Сонин добрый мужик. Уйди он из нашей братии — был бы добряк из добряков. Но наши ему ходу не дают.

— Ну и прелюбодей был бы добрый, — буркнул Петр.

— Нам на то плевать.

— И все же мерзопакостна наша житуха. Может быть, мы давно бы женились, ежли бы встречались со своими невестами. А то ить ни разу на вечерке не посидели.

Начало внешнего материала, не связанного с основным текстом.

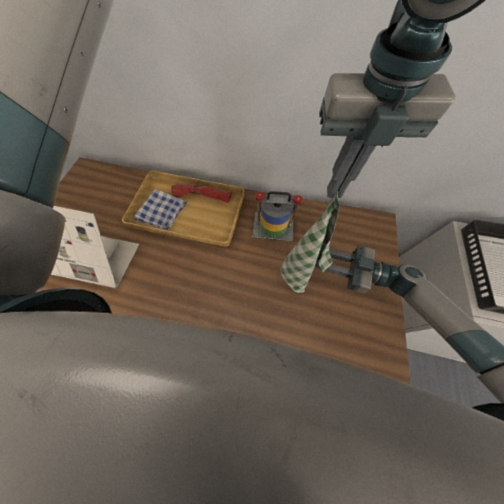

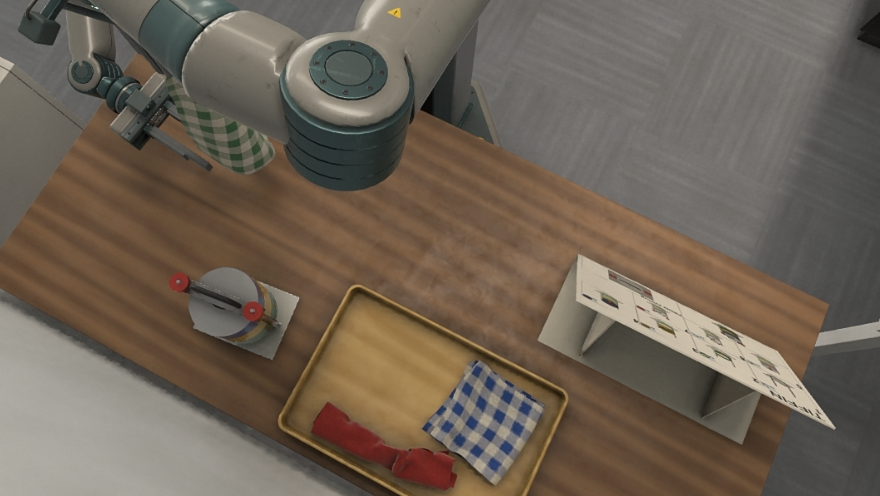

— То так. Когда рядом плечо, то и погреться около не­го хочется. Ладно, не нуди нас, мы уже почти женаты, — скорбно усмехнулся Устин и глубоко вздохнул.

А Квонгульчи все плакала и плакала. Постанывала ночь...

 

 

Всхрапнули кони, Устин взялся за сошники и пошел, пошел ворочать прикорнувшую землю, будить заспанную. А от земли пар, духмяный запах, в небе радостное солн­це. Отваливаются пласты.

Перед глазами Груня. Когда же она исчезнет с глаз, уйдет из души? Да и не любовь, а робкое начало любви. Потом вспышка молнии, и земля погрузилась во тьму. Все ушло в землю. Из земли взят — в нее и пойдешь.

— Но-о! Но-о, милаи! — покрикивает Устин, пашет землю. Земля лечит душу...

И вот солнце припало к сопкам, устало оно, устали люди, устали кони. Кончай работу!

На таборе радостное возбуждение. Устин открыл за­ветный туес медовухи на два ведра. С устатку можно и выпить. Бог тоже, сказывают старики, на седьмой день недели устроил себе отдых, когда создавал землю, выпил

с устатку, и спалось ему хорошо. Так и пахари: напахались, теперь выпьют и хорошо поспят.

Будет ли спать Устин? Едва ли. Ни работа, ни медовуха не приносили ему сна. Живет будто в двух мирах.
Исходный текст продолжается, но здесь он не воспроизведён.